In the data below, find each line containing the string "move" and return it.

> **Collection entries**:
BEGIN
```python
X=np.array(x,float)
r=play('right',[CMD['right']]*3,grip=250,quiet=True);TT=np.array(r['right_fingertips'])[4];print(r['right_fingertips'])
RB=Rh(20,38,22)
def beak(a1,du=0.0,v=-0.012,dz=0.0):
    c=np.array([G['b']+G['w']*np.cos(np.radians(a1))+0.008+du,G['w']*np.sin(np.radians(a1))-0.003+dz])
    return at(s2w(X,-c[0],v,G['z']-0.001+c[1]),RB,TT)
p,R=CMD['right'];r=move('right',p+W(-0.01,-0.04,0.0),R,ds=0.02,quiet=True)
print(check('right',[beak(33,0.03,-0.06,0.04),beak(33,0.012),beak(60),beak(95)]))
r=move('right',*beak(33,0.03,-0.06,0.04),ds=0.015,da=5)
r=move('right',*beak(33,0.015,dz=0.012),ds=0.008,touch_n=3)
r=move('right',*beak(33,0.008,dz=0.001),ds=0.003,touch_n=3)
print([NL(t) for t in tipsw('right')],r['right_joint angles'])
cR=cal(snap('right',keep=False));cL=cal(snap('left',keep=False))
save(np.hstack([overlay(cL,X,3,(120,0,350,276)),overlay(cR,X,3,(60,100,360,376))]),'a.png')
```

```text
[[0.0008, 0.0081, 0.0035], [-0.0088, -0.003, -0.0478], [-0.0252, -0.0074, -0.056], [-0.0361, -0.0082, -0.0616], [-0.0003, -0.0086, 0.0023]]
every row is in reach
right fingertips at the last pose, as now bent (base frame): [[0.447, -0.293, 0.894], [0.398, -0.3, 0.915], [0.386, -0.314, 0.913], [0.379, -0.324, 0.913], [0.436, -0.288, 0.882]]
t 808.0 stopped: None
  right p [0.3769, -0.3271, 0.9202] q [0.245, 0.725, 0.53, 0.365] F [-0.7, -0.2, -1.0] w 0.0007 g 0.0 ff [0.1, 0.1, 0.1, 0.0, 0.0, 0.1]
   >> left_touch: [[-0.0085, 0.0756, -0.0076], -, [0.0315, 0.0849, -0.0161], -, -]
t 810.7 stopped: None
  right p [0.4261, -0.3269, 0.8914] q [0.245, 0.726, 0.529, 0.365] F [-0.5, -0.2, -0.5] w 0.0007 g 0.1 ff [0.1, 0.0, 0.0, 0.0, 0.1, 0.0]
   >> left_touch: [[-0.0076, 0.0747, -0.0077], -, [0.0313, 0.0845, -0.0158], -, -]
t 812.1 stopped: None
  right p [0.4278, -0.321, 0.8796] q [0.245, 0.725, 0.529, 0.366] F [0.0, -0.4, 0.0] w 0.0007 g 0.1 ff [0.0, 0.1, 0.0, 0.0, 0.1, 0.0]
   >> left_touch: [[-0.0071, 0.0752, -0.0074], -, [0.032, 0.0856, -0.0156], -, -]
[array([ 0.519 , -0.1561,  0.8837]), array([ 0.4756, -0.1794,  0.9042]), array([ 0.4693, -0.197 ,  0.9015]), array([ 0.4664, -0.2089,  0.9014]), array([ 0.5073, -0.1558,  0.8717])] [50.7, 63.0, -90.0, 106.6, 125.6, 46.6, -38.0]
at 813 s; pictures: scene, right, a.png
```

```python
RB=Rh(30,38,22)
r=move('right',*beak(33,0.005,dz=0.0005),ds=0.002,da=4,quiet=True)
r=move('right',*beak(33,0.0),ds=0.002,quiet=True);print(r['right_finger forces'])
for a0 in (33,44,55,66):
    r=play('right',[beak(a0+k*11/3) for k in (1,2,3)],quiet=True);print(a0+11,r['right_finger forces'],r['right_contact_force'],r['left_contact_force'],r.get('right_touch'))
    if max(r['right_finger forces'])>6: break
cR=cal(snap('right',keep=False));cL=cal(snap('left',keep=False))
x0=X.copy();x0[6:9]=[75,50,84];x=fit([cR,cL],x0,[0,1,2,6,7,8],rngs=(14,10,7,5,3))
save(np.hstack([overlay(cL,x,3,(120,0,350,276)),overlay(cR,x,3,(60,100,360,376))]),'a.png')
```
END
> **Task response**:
p,R=CMD['right'];r=move('right',p+W(-0.01,-0.04,0.0),R,ds=0.02,quiet=True)
r=move('right',*beak(33,0.03,-0.06,0.04),ds=0.015,da=5)
r=move('right',*beak(33,0.015,dz=0.012),ds=0.008,touch_n=3)
r=move('right',*beak(33,0.008,dz=0.001),ds=0.003,touch_n=3)
r=move('right',*beak(33,0.005,dz=0.0005),ds=0.002,da=4,quiet=True)
r=move('right',*beak(33,0.0),ds=0.002,quiet=True);print(r['right_finger forces'])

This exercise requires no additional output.